Fed up with Turkey? Join us – in Scandinavia, Christmas dinners range from ham to roast pork, roast duck, sugar fried potatoes, smoked racks of lamb and, eh, cod steeped in lye (ehhh, yes, some do).
[who the hell invited the pineapple?!]
For Swedes, it’s Christmas Eve… For Danes and the rest, its all the other days: Bring out the herring, the aquavit, the left overs, the everything-you-can-think-of-table. Add beer. Aquavit.
Red noses, red cheeks, sneaky kisses under the mistletoe.
It’s also our thing. No, not mulled wine. We don’t add drabs of left over stuff to our glögg, nor do we add half a litre of orange juice. No. We carefully blend spices, sugar and red wine… heat it up and add secret yuletide cheer to every pot. Why is Glögg so much better than mulled wine? Cardamom, dried Seville orange peel, cinnamon, cloves and ginger are the scents of a truly Scandinavian Christmas. It makes us feel all warm and happy inside.

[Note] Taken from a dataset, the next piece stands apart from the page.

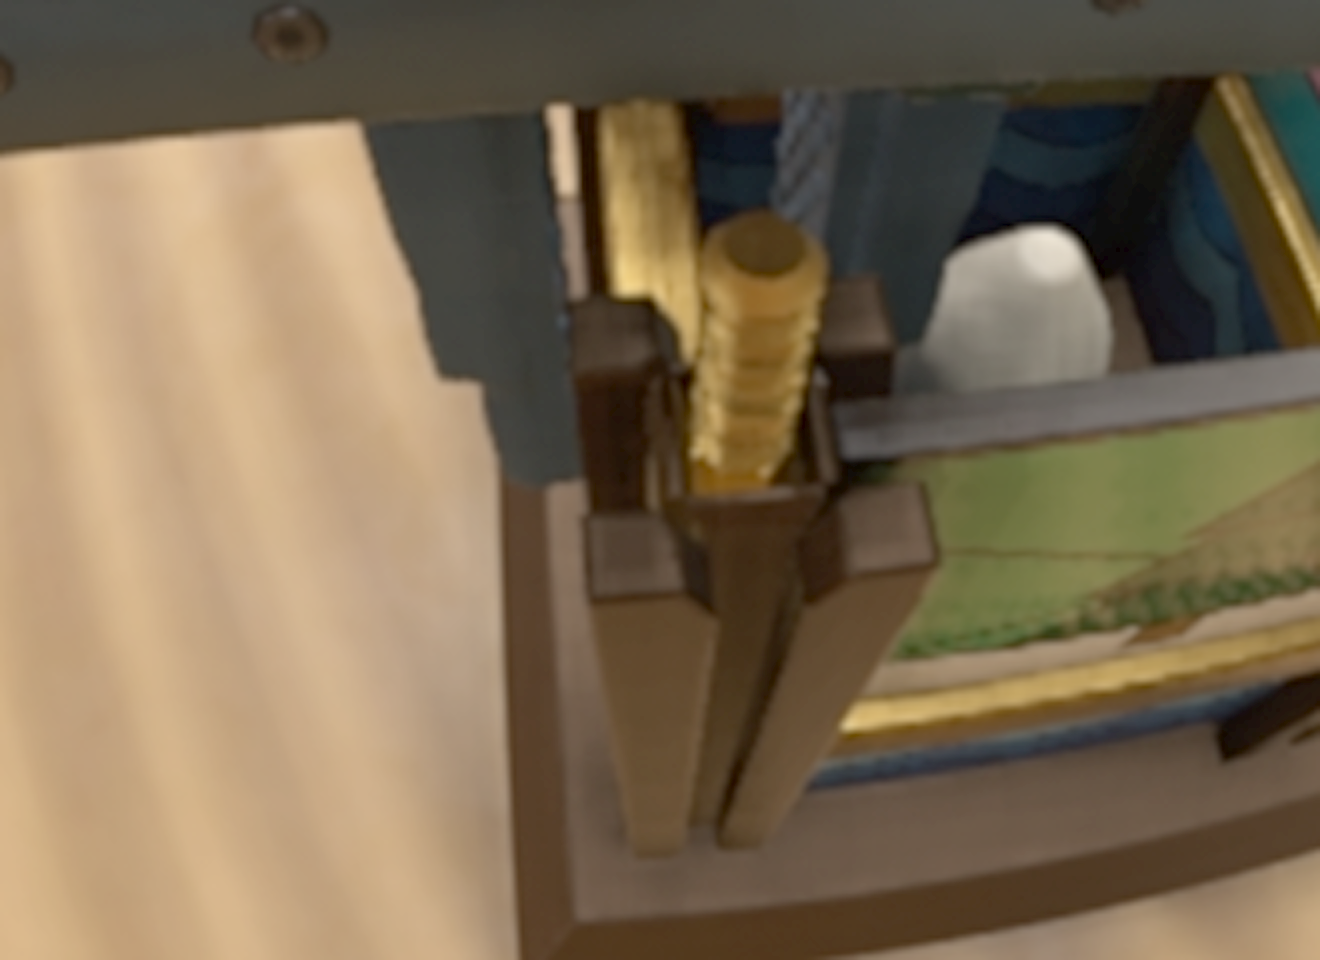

Things flavoured with saffron
Swedes and Norwegians eat Saffron buns. Actually, the Swedes will to flavour almost anything with saffron (drinks, biscuits, Semlor, cakes… ). The Danes eat little pancake balls called Æbleskiver. Over 100 million of those are eaten every year in Denmark (they really, really like them). Æbleskiver means apple slicers, although, oddly, rarely contain any apple.
Like a weirdly flat coke mixed with root beer. It’s available all through Christmas and outsells CocoCola by a mile. Do not attempt to separate a Swede from his Julmust drink
Like a raspberry fizzy soft drink. It’s available all through Christmas and outsells CocoCola by a mile. Do not attempt to separate a Norwegian from his Julebrus drink.
Also, don’t give Julmust to a Norwegian and don’t give Julebrus to a Swede. And the Danes only want the beer.
We can’t agree on where he lives. The Danes are sure he lives on Greenland, the rest knows it is in the North Pole. Or in Finland. Or he doesn’t exist at all because we believe in the Christmas gnomes, not Santa (and then he is called Tomten or Nissen). It gets confusing. Anyway, he wears a red hat. He often visits the house in the afternoon and he looks like Uncle Björn.
90th Birthday – every year
We watch this clip every single New Year. Every single year – on the telly, over and over. Since the beginning of time, we have done this and we will continue. Same procedure as last year, James, same procedure as last year.